Thanks Inka, its affecting my job and voluntry work and hba1c because im not on a pump. My numbers not quite high enough yet to fit the criteria. I have to work alone and if i get into any difficulties like i did a couple of weeks ago ill be in big trouble with no help. My husband was at home then with me. Its not far off debilitating me.
Dear Gill-- Firstly, my basal is only 1.5 units a day; welcome to the tiny club! ; )
Secondly, though: You do NOT have to have high HbA1c to get a pump on the NHS. The guidance for who can get a pump on the NHS is here,
https://www.nice.org.uk/guidance/ta151/chapter/1-Guidance :
"Continuous subcutaneous insulin infusion (CSII or 'insulin pump') therapy is recommended as a treatment option for adults and children 12 years and older with type 1 diabetes mellitus provided that:
attempts to achieve target haemoglobin A1c (HbA1c) levels with multiple daily injections (MDIs) result in the person experiencing disabling hypoglycaemia.

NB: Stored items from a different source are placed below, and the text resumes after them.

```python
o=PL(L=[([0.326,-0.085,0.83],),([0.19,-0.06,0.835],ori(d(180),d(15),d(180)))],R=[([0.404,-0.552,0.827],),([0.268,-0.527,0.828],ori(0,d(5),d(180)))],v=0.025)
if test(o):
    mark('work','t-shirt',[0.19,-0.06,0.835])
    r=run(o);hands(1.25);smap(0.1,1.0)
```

For the purpose of this guidance, disabling hypoglycaemia is defined as the repeated and unpredictable occurrence of hypoglycaemia that results in persistent anxiety about recurrence and is associated with
a significant adverse effect on quality of life
or
HbA1c levels have remained high (that is, at 8.5% [69 mmol/mol] or above) on MDI therapy (including, if appropriate, the use of long-acting insulin analogues) despite a high level of care." (underlining added)
So-- if you are having a lot of trouble getting your basal right to avoid hypoglycaemia, and this worries you and has "a significant adverse effect on your quality of life"-- you qualify for a pump under the first 'limb' of the guidance.
And on top of that-- there is a general exception, in the guidance,
https://www.nice.org.uk/guidance/ta151/chapter/About-this-guidance :
"This guidance represents the views of NICE and was arrived at after careful consideration of the evidence available. Healthcare professionals are expected to take it fully into account when exercising their clinical judgement.
However, the guidance does not override the individual responsibility of healthcare professionals to make decisions appropriate to the circumstances of the individual patient". (underlining added)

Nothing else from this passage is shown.